Will I be able to say that I lived life to the fullest, loved without holding back, and took the risks I had to? Or will I be sitting with a list of places I’ve never been, words I’ve never said, and dreams I’ve kept small and safe as I wait for the right moment?
The right moment is not coming. But this moment is here.
You are not eternal. Not on this earth, not in this body, and not in this special window of life that has just opened. And neither am I. This is not a sick thought. To my knowledge, this is the most clarifying one.
So I’m asking you, really, as someone who has suffered so much loss that it means this much: What’s on your life list? Not when things settle down. Not when you feel less afraid. It’s not like you’re borrowing for some future.
Now. This breath. This heartbeat. Stop waiting. Start living. Do it fearfully, do it imperfectly, and do it in the smallest way possible if that’s all you have today, but do it. Because this is the moment you are guaranteed.

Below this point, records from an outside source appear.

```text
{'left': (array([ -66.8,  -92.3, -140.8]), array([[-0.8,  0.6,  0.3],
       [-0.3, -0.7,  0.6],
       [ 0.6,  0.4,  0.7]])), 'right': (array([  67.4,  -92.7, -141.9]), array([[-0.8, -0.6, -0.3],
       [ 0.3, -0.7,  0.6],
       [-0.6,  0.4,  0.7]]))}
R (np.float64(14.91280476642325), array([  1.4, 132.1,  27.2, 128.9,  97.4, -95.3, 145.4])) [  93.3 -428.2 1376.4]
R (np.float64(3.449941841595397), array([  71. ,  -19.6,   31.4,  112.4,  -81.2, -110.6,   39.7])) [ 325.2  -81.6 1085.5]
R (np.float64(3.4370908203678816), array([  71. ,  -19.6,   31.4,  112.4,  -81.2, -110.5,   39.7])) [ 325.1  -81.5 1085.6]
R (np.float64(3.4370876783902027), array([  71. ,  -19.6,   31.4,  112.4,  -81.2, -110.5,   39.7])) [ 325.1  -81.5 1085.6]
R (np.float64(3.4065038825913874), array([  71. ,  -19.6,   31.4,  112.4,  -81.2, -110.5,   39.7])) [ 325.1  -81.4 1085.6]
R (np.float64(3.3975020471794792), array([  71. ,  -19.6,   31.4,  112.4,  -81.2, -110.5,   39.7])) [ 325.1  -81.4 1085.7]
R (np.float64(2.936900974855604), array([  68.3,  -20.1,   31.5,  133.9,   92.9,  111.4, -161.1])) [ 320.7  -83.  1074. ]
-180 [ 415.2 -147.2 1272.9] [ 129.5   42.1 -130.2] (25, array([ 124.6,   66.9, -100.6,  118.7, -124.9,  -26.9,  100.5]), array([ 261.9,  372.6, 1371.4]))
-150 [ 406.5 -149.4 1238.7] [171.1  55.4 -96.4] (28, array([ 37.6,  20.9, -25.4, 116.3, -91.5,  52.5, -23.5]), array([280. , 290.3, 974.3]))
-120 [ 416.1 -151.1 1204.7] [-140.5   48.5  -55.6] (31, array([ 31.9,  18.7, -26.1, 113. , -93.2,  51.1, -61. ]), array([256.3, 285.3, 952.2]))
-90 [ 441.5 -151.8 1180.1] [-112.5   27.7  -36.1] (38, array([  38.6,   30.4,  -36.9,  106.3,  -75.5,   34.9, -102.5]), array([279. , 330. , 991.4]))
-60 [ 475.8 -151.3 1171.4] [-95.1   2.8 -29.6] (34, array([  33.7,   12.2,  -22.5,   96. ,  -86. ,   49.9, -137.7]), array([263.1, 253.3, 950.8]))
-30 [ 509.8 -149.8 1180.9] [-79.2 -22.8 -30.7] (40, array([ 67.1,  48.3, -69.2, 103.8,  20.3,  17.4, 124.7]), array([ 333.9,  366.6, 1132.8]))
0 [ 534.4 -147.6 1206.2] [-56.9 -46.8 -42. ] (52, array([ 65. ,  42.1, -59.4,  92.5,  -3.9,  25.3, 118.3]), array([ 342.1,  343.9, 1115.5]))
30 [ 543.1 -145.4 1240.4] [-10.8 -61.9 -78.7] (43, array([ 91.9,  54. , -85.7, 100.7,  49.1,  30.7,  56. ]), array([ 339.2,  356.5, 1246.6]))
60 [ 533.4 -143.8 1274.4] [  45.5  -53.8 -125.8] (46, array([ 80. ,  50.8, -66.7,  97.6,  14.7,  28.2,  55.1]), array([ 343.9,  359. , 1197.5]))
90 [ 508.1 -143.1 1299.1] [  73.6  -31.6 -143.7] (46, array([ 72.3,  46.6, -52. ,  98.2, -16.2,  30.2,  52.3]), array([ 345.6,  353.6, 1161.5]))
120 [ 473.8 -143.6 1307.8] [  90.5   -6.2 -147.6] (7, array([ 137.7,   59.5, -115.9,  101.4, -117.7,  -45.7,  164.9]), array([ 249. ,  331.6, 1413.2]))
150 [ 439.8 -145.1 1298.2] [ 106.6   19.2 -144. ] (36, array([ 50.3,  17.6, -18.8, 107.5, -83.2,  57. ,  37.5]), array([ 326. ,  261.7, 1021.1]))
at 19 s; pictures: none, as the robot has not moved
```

And the people you’ve lost, the people who left before you were ready and before you were ready, won’t ask you to wait.
Okay no.
Because I know it’s true after every loss, after every birthday that reminded me that time doesn’t stand still, after every moment I chose to prepare myself for life instead of postponing it: the regret of inaction outweighs the inconvenience of trying.
The things you didn’t do will stick with you longer than the things you didn’t do as planned. And the life you chose to live fully, imperfectly, bravely, and on your own terms – that’s what is worth looking back at.
You don’t need a dramatic twist to get started. You don’t need to have it all figured out. You just need to decide quietly and firmly that your life is worth living now. Not in principle. never day. Now.
What’s one thing on your life list that you can do this week?
About Tamara
Tamara is a marketing manager and founder inspire your soul, A space for intentional living, personal growth, and the belief that healing happens one honest story at a time. Based in Johannesburg, South Africa, she writes about the things we rarely say out loud – how we grow, how we heal, and how we find our way back to ourselves.